Cramer v. Virginia Commonwealth University

Decision Date28 May 1976
Docket NumberCiv A. No. 75-0271-R.
Citation415 F. Supp. 673
PartiesDr. James Albert CRAMER, Plaintiff, v. VIRGINIA COMMONWEALTH UNIVERSITY et al., Defendants.
CourtU.S. District Court — Eastern District of Virginia

W. H. Cabell Venable, Richmond, Va., Robert P. Geary, Highland Springs, Va., for plaintiff.

Walter H. Ryland, Asst. Atty. Gen., Richmond, Va., for defendants.

MEMORANDUM

WARRINER, District Judge.

This is a civil rights action for declaratory and injunctive relief brought by the plaintiff, Dr. James Albert Cramer, a white male citizen of the United States and resident of the State of Maryland. Named as defendant herein is the Virginia Commonwealth University (VCU), an incorporated, State supported university of the Commonwealth of Virginia. Also named as defendants in this action are various officials of the University, each of whom is being sued either individually, in his official capacity, or both.

The action arises as a result of the implementation by VCU of an affirmative action program under which the school sought actively to recruit women for faculty positions in order to compensate for alleged past deficiencies in minority hiring, and to attempt to bring the school's employee hiring practices into accord with prevailing federal guidelines.

Plaintiff contends that the University's attempts to comply with what was thought to be its affirmative action obligation actually resulted in a practice of "reverse discrimination." Plaintiff contends that as a consequence of this inequality of treatment, he was denied the offer of a permanent position for which he was at least as well qualified as the two female applicants who were ultimately hired to fill the positions. Plaintiff concludes that such preferential treatment was in violation of Title VII of the Civil Rights Act of 1964, as amended, 42 U.S.C. § 2000e, et seq., and constituted a denial of his right to the equal protection of the law as guaranteed under the Fourteenth Amendment. Relief is sought under 42 U.S.C. §§ 1981, 1983, 1985, 1986 and 1988. Jurisdiction is invoked pursuant to 28 U.S.C. §§ 1331, 1337, 1343, and 2201.

The matter is presently before the Court on cross motions for summary judgment. Briefs, exhibits and stipulations have been filed, and the matter is now ripe for decision. All facts which are material to the summary judgment motions have been stipulated by the parties.

On 24 September 1965 the President of the United States issued Executive Order 11246, which was amended on 13 October 1967 by Executive Order 11375. These orders were calculated to prohibit invidious discrimination in federal employment practices.

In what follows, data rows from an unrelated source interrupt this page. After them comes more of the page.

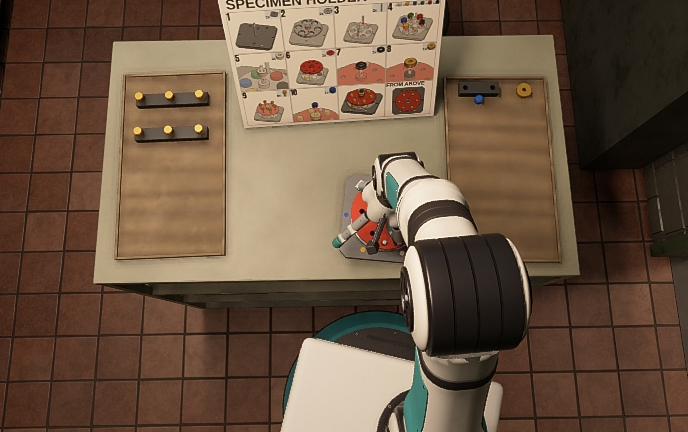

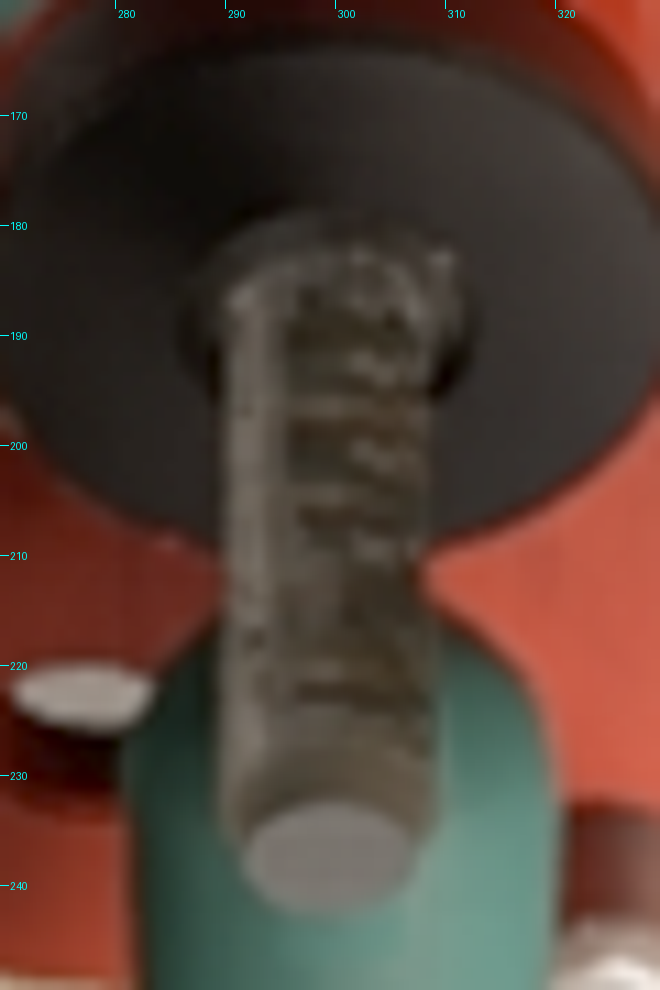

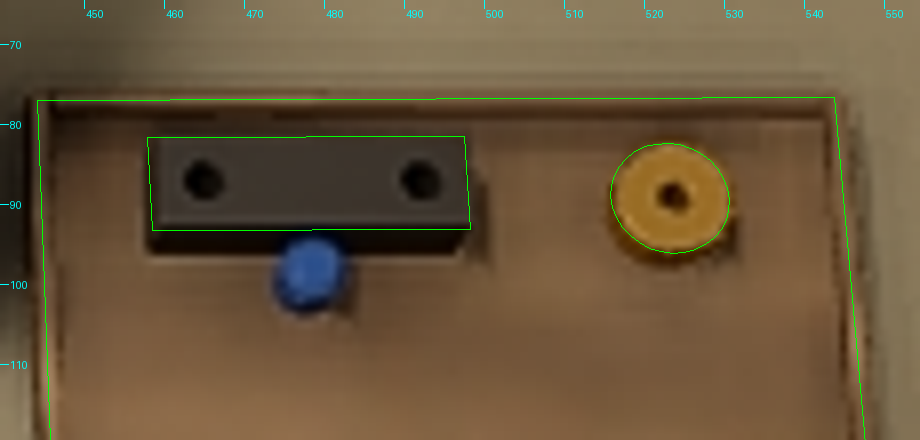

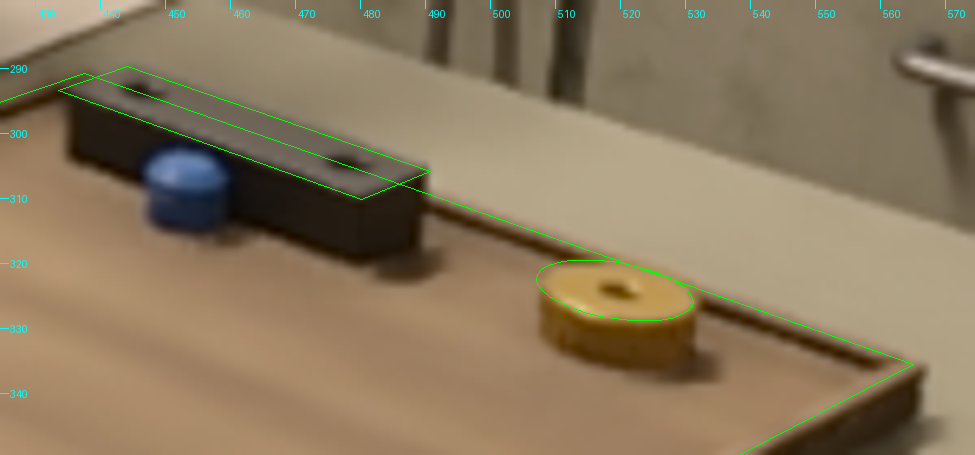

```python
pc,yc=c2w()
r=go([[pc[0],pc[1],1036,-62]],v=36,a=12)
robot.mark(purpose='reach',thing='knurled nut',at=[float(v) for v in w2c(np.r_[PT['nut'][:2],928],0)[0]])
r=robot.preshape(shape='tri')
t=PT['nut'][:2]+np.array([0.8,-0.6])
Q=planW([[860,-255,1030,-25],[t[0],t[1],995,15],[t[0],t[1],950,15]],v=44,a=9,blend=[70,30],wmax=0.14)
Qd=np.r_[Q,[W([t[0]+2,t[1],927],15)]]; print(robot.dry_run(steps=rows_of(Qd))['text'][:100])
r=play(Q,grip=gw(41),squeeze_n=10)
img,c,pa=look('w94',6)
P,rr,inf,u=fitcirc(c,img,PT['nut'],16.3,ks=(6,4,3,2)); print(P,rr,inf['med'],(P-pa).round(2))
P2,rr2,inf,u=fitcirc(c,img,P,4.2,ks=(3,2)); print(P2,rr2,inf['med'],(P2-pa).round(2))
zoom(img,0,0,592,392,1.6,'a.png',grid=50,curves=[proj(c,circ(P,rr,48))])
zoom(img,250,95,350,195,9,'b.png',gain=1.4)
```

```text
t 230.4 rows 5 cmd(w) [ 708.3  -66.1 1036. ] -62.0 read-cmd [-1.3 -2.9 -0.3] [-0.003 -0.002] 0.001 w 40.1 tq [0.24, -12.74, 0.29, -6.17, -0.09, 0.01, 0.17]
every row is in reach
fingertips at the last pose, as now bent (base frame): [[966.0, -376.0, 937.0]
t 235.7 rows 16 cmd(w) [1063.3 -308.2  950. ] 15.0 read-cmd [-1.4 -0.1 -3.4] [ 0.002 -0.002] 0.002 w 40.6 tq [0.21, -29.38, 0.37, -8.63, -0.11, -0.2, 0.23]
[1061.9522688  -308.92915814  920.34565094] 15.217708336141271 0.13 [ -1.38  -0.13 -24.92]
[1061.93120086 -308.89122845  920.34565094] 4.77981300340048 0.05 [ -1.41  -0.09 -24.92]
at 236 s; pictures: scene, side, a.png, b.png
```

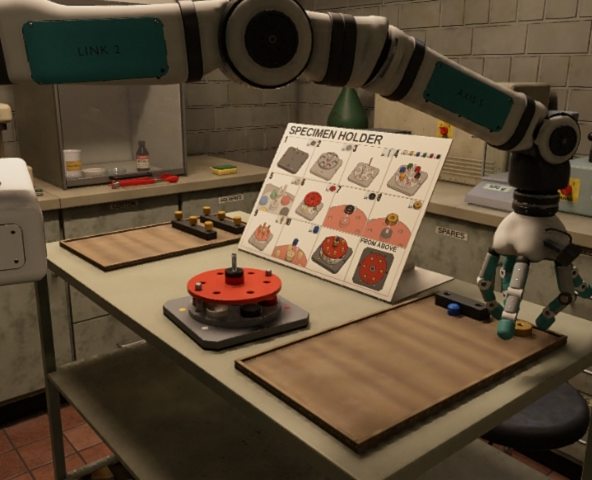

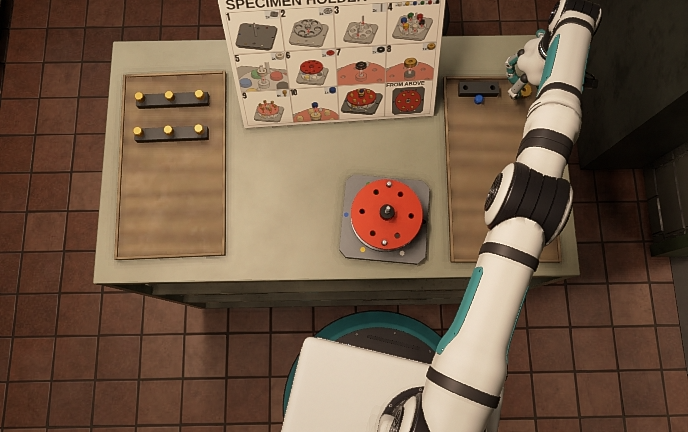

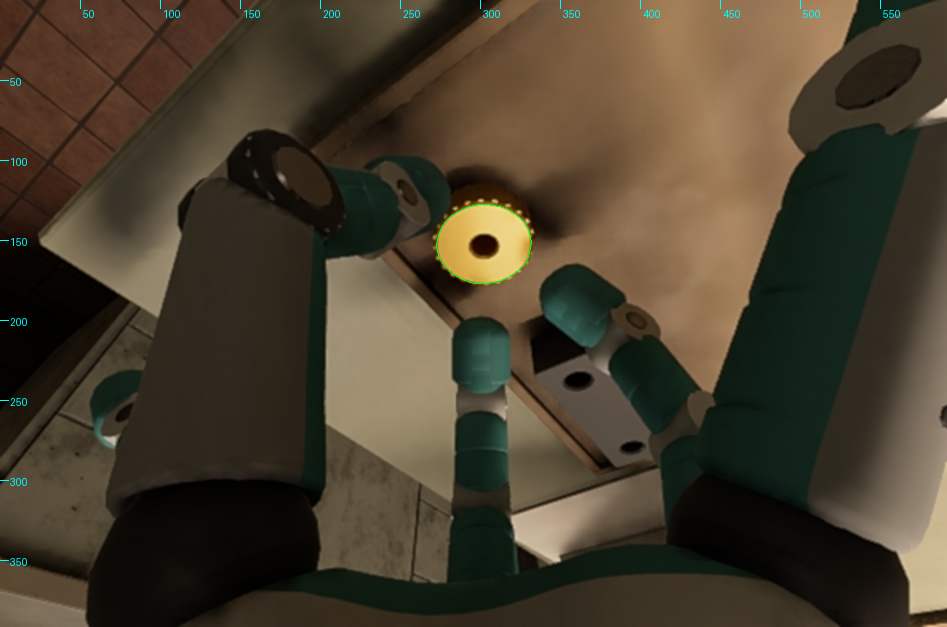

On 13 October 1968 sex was added to the list of prohibited bases of discrimination. Subsequent to their issuance these presidential directives were held to be applicable to State universities receiving federal grants or contracting with the federal government. Pursuant to these directives, the Governor of Virginia promulgated Executive Order No. 29 which became effective 1 January 1973. This order formally established a policy of equal employment opportunity which was to govern the employment practices of all governmental agencies within the Commonwealth of Virginia. Pursuant to the Governor's order, the Board of Visitors of VCU promulgated "the Affirmative Action Program of Virginia Commonwealth University" on 15 November 1973.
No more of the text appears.